Tarzan and the Leopard Men
- Dust-jacket illustration of Tarzan and the Leopard Men
- Author: Edgar Rice Burroughs
- Illustrator: J. Allen St. John
- Language: English
- Series: Tarzan series
- Genre: Adventure
- Publisher: Edgar Rice Burroughs, Inc.
- Publication date: 1932-1933
- Publication place: United States
- Media type: Print (hardback)
- Pages: 332
- Preceded by: Tarzan and the Lion Man
- Followed by: Tarzan's Quest

= Tarzan and the Leopard Men =

1933 novel by Edgar Rice Burroughs

Tarzan and the Leopard Men is a novel by American writer Edgar Rice Burroughs, the eighteenth in his series of twenty-four books about the title character Tarzan.
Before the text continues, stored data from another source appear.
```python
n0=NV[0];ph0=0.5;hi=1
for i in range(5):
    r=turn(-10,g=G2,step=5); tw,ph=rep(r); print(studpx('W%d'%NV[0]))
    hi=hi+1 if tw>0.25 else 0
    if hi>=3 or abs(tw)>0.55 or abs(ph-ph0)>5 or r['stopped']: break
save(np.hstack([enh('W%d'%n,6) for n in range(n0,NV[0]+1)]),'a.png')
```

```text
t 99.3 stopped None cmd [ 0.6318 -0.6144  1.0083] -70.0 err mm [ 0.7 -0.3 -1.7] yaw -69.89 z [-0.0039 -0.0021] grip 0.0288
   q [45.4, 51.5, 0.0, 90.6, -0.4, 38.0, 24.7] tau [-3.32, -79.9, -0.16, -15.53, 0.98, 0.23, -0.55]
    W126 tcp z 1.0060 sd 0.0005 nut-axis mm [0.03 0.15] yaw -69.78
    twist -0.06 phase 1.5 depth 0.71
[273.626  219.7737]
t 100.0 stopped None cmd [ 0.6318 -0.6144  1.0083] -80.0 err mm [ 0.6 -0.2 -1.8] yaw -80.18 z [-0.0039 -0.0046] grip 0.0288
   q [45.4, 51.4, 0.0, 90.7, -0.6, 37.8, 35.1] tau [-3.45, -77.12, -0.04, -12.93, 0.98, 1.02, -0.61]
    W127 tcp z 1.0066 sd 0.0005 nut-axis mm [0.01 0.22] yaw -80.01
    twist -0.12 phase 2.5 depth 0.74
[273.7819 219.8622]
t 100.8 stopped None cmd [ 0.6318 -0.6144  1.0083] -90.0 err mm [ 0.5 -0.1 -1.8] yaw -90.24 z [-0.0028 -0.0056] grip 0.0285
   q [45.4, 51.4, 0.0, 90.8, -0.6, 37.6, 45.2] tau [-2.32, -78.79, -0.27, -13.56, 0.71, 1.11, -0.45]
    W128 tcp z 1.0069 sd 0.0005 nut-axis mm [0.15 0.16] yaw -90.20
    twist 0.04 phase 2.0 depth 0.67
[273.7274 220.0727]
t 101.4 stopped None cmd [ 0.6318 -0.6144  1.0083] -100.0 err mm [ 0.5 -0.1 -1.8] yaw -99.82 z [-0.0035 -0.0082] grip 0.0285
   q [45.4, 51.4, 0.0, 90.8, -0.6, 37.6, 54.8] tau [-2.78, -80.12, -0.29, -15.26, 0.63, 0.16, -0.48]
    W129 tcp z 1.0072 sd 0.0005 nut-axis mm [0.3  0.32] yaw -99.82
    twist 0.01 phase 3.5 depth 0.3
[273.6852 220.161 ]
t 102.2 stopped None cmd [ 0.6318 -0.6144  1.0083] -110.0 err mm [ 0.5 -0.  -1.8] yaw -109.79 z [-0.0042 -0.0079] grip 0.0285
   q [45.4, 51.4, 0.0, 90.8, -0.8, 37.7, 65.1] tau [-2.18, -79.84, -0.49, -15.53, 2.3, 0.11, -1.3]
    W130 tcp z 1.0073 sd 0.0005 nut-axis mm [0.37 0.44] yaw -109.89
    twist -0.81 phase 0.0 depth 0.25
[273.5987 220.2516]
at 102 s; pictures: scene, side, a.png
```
The story was serialized in The Blue Book Magazine from August 1932 to January 1933, and published in book form in 1935. Its plot has nothing in common with the 1946 film Tarzan and the Leopard Woman.

==Plot==
An amnesiac Tarzan and his monkey companion Nkima are taken by an African warrior to be his guardian spirits, and as such come into conflict with the murderous secret society of the Leopard Men, led by Gato Mgungu.

From America, a young woman arrives in the territory in search of a loved one presumed missing, and two young men (also from that country) come in search of ivory.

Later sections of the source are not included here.